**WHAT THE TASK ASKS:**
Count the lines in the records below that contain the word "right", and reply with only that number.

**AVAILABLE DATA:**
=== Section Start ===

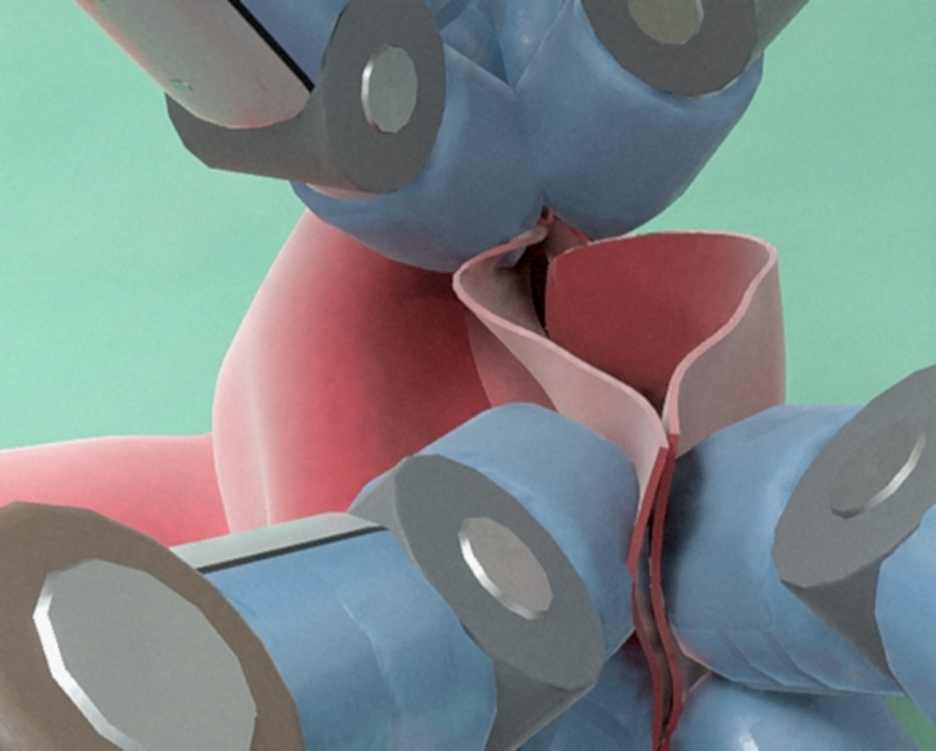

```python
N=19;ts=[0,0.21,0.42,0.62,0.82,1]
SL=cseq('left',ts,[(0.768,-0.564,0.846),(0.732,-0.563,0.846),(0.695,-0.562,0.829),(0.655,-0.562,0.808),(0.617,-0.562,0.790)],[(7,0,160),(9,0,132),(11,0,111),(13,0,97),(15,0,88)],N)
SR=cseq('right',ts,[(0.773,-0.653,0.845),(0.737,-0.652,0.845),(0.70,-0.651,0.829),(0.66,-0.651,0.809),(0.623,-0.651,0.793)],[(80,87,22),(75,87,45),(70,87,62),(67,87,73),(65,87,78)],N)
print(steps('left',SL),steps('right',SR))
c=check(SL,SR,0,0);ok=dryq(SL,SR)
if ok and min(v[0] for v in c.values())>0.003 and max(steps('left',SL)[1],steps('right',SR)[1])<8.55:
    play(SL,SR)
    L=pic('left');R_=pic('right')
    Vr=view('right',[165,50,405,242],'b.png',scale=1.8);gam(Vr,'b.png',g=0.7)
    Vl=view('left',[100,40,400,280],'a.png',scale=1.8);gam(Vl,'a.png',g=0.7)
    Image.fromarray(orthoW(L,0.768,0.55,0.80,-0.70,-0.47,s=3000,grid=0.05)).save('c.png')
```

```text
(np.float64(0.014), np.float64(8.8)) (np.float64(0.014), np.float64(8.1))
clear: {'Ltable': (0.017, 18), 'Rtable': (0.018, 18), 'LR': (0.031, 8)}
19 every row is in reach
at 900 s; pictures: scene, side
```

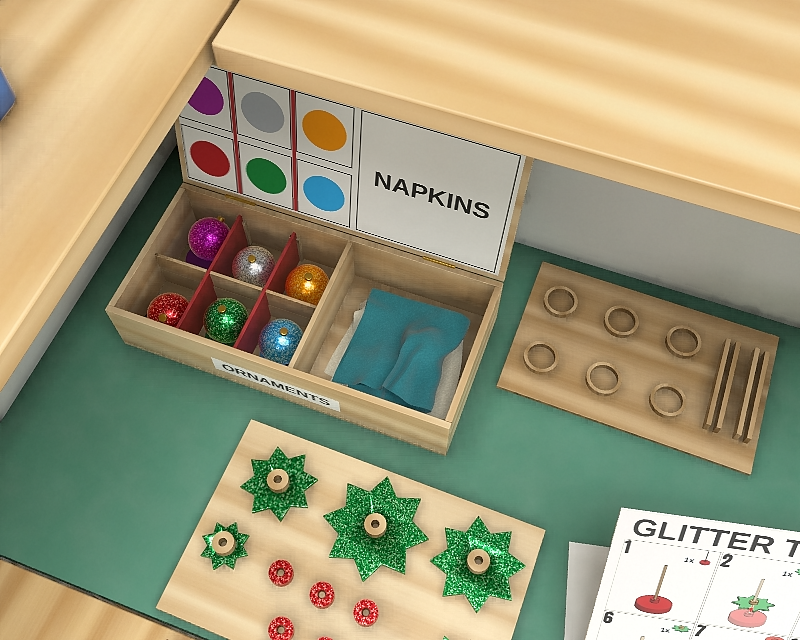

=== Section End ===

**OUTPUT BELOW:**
5